Probiotics were something many of us were excited about 10 years ago. We thought this was amazing and going to change everything. Lo and behold, when you grind it down the actual studies, there is very little data supporting probiotics for changing your current status or shifting your health. Often, probiotics can actually make you feel worse, especially if you’re suffering from IBS or small intestine bacterial overgrowth. This is because probiotics are often dairy based.If you are reactive to dairy, they can make you feel worse. Many probiotics also contain and increase those bacteria that increase histamine. Histamine is a chemical messenger that is associated with small intestine bacterial overgrowth and is a big driver in patient’s symptoms. Taking bacteria that increase histamine in your gut can make you feel worse.
Often, I tell my patients that if they do want to begin taking probiotics, make sure that these are strains that are not histamine inducing, or have been shown to decrease histamine. These strains do exist. They are derived from chicory root as opposed to being dairy based.

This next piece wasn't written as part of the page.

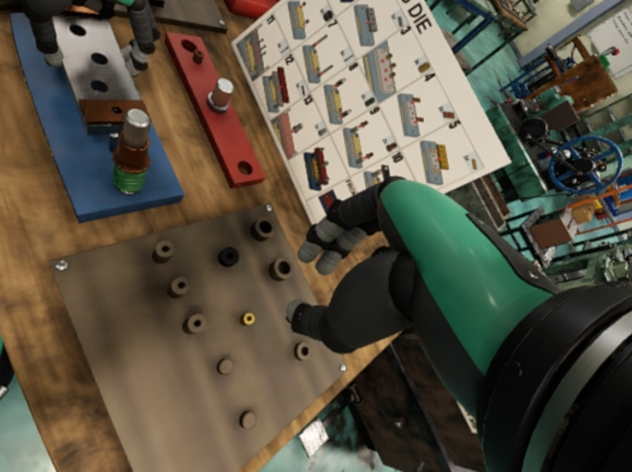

There are certain things that probiotics do help with. This includes colitis pouchitis and Crohn’s disease once you’ve worked on other lifestyle modifications. Probiotics like bifido infantis have also been shown to decrease bloating in ulcerative colitis and IBS, but these are specific interactions.
Instinctively I feel we are better off taking prebiotics. These are the foods that are feeding your microbiome, putting fertilizer in your garden, instead of putting a whole bunch of seeds in there, such as probiotics capsules. I would encourage you more towards making healthy choices, making sure that you don’t eat a lot of refined carbohydrates, that you eat foods that are helping your gut and follow a diet such as a Paleo Mediterranean type diet. This eating plan has been shown to support longevity, prevent heart disease and prevent diabetes. A Paleo Mediterranean diet is packed with prebiotic foods. The resistant starches that are not able to be absorbed in the small bowel, make it all the way down to the large bowel and feed the microbiome. The microbiome, in turn, ferments these foods, producing short chain fatty acids, which then feed the gut lining.